Il y a quelque chose d’absurde dans cette posture. Citons une « autorité » en matière culturelle – le ministre Mookhesswur Choonee – pour démontrer cela. Le discours d’août 2010 du ministre de la Culture est passé à la postérité pour son apologie du système des castes à Maurice. Mais ce même discours contient une autre vérité : Maurice est le seul pays laïc au monde qui subventionne directement les religions installées sur son territoire. Un patron d’organisation socioculturelle, au lieu de critiquer une baisse dans les dotations publiques à son association, devrait donc plutôt remercier régulièrement l’Etat… et les contribuables de leur générosité.

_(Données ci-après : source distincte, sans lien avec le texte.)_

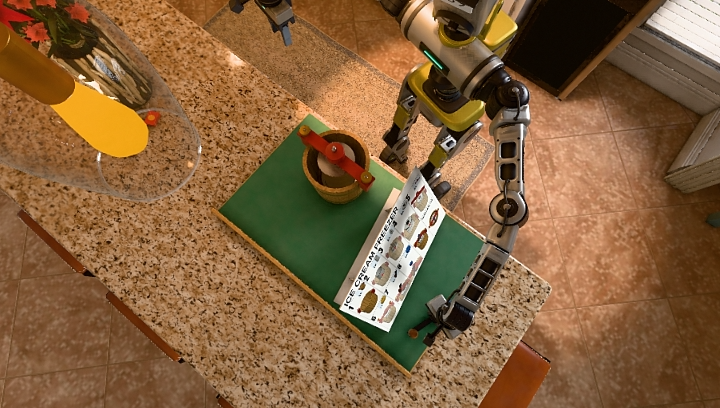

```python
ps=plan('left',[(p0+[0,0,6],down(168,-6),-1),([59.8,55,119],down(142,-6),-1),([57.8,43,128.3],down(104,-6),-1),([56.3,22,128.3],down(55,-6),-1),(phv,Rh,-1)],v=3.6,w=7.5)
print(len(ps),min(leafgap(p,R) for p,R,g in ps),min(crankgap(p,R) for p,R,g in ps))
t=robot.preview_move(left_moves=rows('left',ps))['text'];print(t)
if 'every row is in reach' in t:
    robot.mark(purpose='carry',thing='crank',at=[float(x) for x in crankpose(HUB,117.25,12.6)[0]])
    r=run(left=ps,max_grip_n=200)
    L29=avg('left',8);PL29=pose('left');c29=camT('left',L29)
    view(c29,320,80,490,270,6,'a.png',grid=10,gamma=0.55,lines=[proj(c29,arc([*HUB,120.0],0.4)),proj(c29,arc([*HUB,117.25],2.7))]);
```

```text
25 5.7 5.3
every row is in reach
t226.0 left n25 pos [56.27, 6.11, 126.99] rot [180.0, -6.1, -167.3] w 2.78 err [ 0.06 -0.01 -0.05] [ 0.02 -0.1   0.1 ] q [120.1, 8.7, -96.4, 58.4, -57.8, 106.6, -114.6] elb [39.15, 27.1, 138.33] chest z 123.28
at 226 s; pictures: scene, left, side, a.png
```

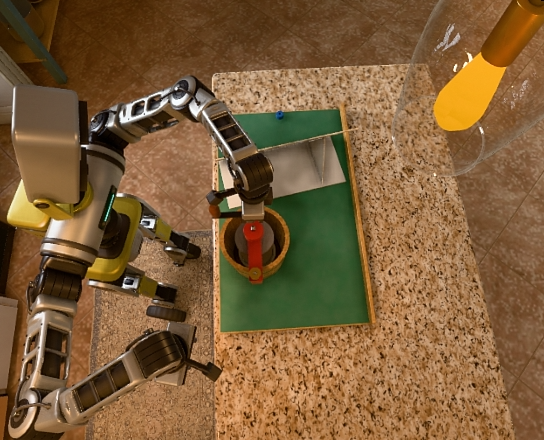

Parlons-en, d’ailleurs, du contribuable. C’est du contrat social que découle l’obligation qui lui est faite de participer au financement des prestations de l’Etat dans la santé, l’éducation, la sécurité ou la solidarité notamment. Bon gré, mal gré, le taxpayer de base comprend que les milliers de roupies qu’il contribue chaque année au fisc servent à financer des services essentiels. Mais la religion est-elle seulement un « service essentiel » que le citoyen est tenu de financer au titre du contrat social ? Cette obligation s’étend-elle d’ailleurs à l’athée qui ne mettra jamais les pieds dans un lieu de culte durant sa vie ? Des dirigeants d’associations socioculturelles gagneraient à se poser ces questions avant de considérer les dotations publiques comme les droits acquis des institutions qu’ils dirigent.

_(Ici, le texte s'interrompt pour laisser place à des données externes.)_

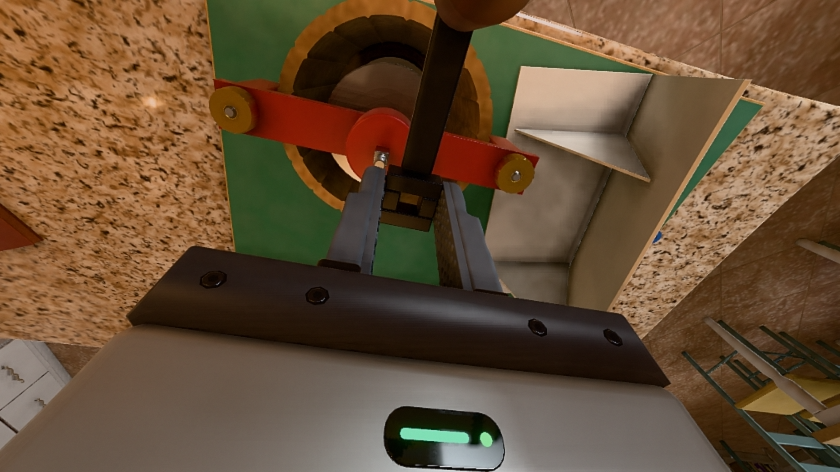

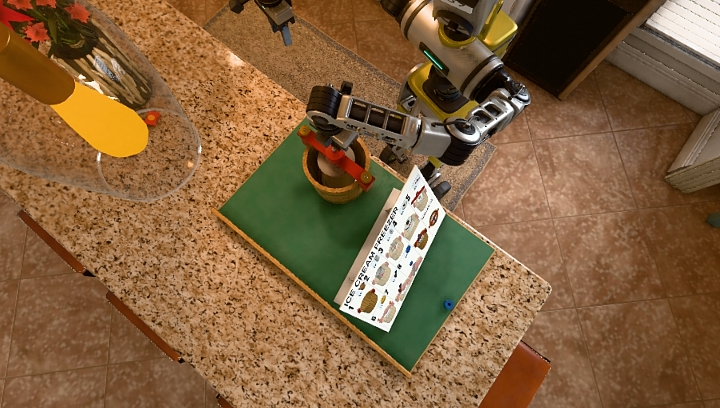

Comment ces droits ont-ils d’ailleurs été acquis ? Il faut remonter à 1955 pour avoir la réponse. Sookdeo Bissoondoyal souligne alors une grave injustice aux autorités coloniales. Seules les églises catholiques et anglicanes reçoivent alors les aides publiques. Au nom du principe de l’égalité, les autorités coloniales étendent les aides publiques aux musulmans et aux hindous du pays. Alors incapables de pourvoir directement et généreusement au financement de leurs cultes respectifs. Près de 60 ans plus tard, chacun reçoit toujours des aides publiques au prorata du nombre d’adeptes qu’il compte dans le pays. Mais beaucoup de choses ont changé pendant ce temps…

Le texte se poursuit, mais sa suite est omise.